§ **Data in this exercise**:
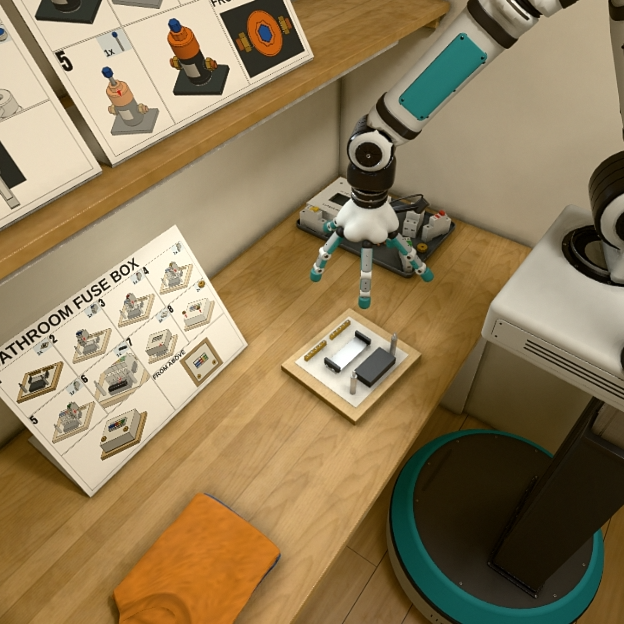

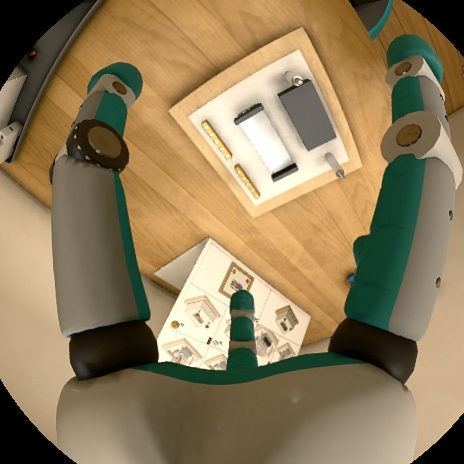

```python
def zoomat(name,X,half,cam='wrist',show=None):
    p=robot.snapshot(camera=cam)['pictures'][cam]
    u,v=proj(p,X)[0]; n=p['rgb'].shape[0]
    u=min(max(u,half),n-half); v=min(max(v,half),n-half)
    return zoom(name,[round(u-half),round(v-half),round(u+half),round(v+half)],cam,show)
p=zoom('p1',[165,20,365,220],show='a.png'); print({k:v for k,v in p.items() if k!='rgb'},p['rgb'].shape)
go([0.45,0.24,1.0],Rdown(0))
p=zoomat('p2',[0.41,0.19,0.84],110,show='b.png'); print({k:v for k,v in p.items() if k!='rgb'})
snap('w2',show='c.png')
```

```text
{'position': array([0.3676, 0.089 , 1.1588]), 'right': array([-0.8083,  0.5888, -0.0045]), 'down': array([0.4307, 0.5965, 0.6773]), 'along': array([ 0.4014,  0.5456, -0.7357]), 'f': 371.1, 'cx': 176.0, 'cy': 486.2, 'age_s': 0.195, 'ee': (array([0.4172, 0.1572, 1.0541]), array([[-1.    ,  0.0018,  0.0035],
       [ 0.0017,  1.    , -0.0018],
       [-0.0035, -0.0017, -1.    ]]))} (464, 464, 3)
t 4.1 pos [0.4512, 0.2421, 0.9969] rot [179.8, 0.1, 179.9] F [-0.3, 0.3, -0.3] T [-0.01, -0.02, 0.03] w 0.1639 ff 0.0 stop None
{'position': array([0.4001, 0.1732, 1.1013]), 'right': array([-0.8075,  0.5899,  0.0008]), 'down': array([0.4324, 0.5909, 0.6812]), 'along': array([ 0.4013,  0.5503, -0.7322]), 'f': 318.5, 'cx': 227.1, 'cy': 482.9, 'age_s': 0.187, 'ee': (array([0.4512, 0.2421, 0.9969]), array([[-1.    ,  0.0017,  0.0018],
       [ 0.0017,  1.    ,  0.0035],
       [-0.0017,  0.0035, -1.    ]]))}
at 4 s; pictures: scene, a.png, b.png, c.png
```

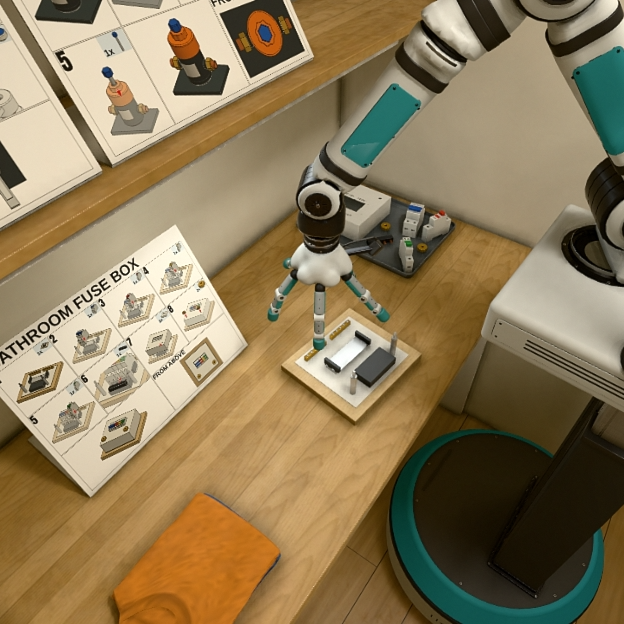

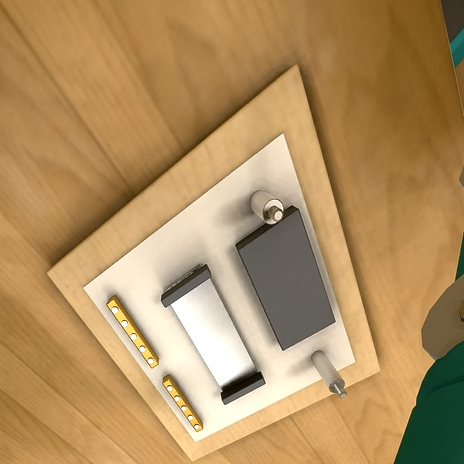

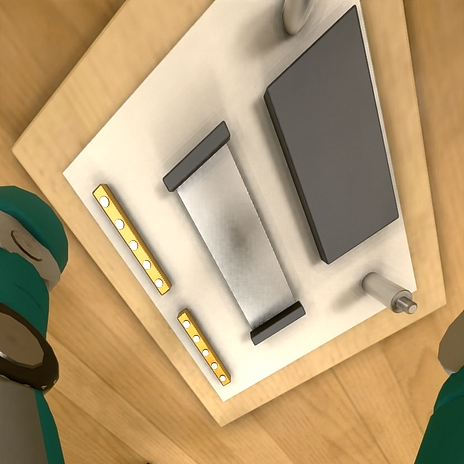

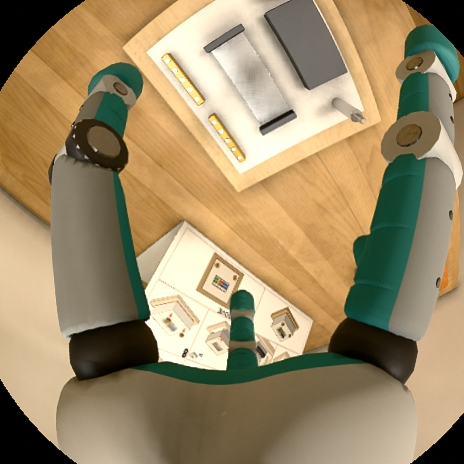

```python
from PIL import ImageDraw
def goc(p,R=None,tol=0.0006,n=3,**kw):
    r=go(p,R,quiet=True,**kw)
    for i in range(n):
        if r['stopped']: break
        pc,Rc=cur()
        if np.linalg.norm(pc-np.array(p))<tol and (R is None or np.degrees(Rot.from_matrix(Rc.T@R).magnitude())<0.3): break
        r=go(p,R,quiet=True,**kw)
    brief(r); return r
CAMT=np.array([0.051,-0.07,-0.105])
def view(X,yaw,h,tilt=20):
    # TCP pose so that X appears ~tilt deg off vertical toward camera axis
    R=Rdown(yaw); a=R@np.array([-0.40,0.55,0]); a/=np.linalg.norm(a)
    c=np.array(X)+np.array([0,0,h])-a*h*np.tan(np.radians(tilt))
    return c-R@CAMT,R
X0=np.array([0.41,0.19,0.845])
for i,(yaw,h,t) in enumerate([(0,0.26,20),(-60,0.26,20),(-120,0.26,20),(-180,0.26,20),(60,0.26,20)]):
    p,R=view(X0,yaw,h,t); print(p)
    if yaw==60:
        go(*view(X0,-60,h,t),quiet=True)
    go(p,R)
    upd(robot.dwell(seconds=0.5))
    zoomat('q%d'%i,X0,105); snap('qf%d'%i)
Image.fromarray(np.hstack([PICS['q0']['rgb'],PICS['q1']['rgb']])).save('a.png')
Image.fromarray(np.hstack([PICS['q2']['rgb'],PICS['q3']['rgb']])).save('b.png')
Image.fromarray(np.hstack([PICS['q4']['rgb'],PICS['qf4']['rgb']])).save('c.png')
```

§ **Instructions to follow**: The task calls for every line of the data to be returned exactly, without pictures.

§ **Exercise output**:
```python
def zoomat(name,X,half,cam='wrist',show=None):
    p=robot.snapshot(camera=cam)['pictures'][cam]
    u,v=proj(p,X)[0]; n=p['rgb'].shape[0]
    u=min(max(u,half),n-half); v=min(max(v,half),n-half)
    return zoom(name,[round(u-half),round(v-half),round(u+half),round(v+half)],cam,show)
p=zoom('p1',[165,20,365,220],show='a.png'); print({k:v for k,v in p.items() if k!='rgb'},p['rgb'].shape)
go([0.45,0.24,1.0],Rdown(0))
p=zoomat('p2',[0.41,0.19,0.84],110,show='b.png'); print({k:v for k,v in p.items() if k!='rgb'})
snap('w2',show='c.png')
```

```text
{'position': array([0.3676, 0.089 , 1.1588]), 'right': array([-0.8083,  0.5888, -0.0045]), 'down': array([0.4307, 0.5965, 0.6773]), 'along': array([ 0.4014,  0.5456, -0.7357]), 'f': 371.1, 'cx': 176.0, 'cy': 486.2, 'age_s': 0.195, 'ee': (array([0.4172, 0.1572, 1.0541]), array([[-1.    ,  0.0018,  0.0035],
       [ 0.0017,  1.    , -0.0018],
       [-0.0035, -0.0017, -1.    ]]))} (464, 464, 3)
t 4.1 pos [0.4512, 0.2421, 0.9969] rot [179.8, 0.1, 179.9] F [-0.3, 0.3, -0.3] T [-0.01, -0.02, 0.03] w 0.1639 ff 0.0 stop None
{'position': array([0.4001, 0.1732, 1.1013]), 'right': array([-0.8075,  0.5899,  0.0008]), 'down': array([0.4324, 0.5909, 0.6812]), 'along': array([ 0.4013,  0.5503, -0.7322]), 'f': 318.5, 'cx': 227.1, 'cy': 482.9, 'age_s': 0.187, 'ee': (array([0.4512, 0.2421, 0.9969]), array([[-1.    ,  0.0017,  0.0018],
       [ 0.0017,  1.    ,  0.0035],
       [-0.0017,  0.0035, -1.    ]]))}
at 4 s; pictures: scene, a.png, b.png, c.png
```





```python
from PIL import ImageDraw
def goc(p,R=None,tol=0.0006,n=3,**kw):
    r=go(p,R,quiet=True,**kw)
    for i in range(n):
        if r['stopped']: break
        pc,Rc=cur()
        if np.linalg.norm(pc-np.array(p))<tol and (R is None or np.degrees(Rot.from_matrix(Rc.T@R).magnitude())<0.3): break
        r=go(p,R,quiet=True,**kw)
    brief(r); return r
CAMT=np.array([0.051,-0.07,-0.105])
def view(X,yaw,h,tilt=20):
    # TCP pose so that X appears ~tilt deg off vertical toward camera axis
    R=Rdown(yaw); a=R@np.array([-0.40,0.55,0]); a/=np.linalg.norm(a)
    c=np.array(X)+np.array([0,0,h])-a*h*np.tan(np.radians(tilt))
    return c-R@CAMT,R
X0=np.array([0.41,0.19,0.845])
for i,(yaw,h,t) in enumerate([(0,0.26,20),(-60,0.26,20),(-120,0.26,20),(-180,0.26,20),(60,0.26,20)]):
    p,R=view(X0,yaw,h,t); print(p)
    if yaw==60:
        go(*view(X0,-60,h,t),quiet=True)
    go(p,R)
    upd(robot.dwell(seconds=0.5))
    zoomat('q%d'%i,X0,105); snap('qf%d'%i)
Image.fromarray(np.hstack([PICS['q0']['rgb'],PICS['q1']['rgb']])).save('a.png')
Image.fromarray(np.hstack([PICS['q2']['rgb'],PICS['q3']['rgb']])).save('b.png')
Image.fromarray(np.hstack([PICS['q4']['rgb'],PICS['qf4']['rgb']])).save('c.png')
```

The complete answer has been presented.